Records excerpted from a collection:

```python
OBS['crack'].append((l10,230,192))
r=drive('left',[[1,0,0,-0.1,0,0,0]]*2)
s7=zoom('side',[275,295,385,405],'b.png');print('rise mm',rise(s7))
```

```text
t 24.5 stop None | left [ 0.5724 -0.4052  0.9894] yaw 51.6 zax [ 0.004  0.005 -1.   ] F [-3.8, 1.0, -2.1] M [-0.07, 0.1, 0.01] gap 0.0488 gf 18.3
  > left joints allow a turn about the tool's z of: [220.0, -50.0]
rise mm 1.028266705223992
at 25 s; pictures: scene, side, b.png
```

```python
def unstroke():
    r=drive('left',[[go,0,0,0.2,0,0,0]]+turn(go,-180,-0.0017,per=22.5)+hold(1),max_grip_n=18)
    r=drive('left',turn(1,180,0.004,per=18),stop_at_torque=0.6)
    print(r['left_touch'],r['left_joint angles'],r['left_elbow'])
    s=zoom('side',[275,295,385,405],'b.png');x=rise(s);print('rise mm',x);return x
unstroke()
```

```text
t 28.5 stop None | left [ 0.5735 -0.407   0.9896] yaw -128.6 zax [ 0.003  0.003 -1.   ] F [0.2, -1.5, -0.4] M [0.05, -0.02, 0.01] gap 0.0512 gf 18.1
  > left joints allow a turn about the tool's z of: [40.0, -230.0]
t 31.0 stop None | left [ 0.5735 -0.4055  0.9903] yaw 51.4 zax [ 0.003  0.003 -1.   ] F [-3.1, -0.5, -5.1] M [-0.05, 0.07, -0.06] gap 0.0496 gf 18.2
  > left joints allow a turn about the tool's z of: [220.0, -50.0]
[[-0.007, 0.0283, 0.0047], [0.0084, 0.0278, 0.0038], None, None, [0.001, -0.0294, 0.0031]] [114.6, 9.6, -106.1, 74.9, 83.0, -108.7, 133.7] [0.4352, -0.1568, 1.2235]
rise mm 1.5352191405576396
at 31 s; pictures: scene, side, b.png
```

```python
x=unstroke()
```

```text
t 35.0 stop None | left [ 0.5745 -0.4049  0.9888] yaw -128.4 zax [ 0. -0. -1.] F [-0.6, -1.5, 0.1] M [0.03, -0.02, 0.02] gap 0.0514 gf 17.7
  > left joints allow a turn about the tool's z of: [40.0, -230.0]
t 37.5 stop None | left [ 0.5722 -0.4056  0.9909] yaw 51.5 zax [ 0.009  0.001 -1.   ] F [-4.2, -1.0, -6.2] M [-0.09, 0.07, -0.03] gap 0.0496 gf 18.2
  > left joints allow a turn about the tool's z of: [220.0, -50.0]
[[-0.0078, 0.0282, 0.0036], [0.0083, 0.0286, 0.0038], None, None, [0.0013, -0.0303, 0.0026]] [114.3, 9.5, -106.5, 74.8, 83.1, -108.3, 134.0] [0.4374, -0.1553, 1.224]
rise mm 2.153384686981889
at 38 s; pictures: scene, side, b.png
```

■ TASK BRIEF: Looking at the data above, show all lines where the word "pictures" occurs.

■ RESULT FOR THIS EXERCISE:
at 25 s; pictures: scene, side, b.png
at 31 s; pictures: scene, side, b.png
at 38 s; pictures: scene, side, b.png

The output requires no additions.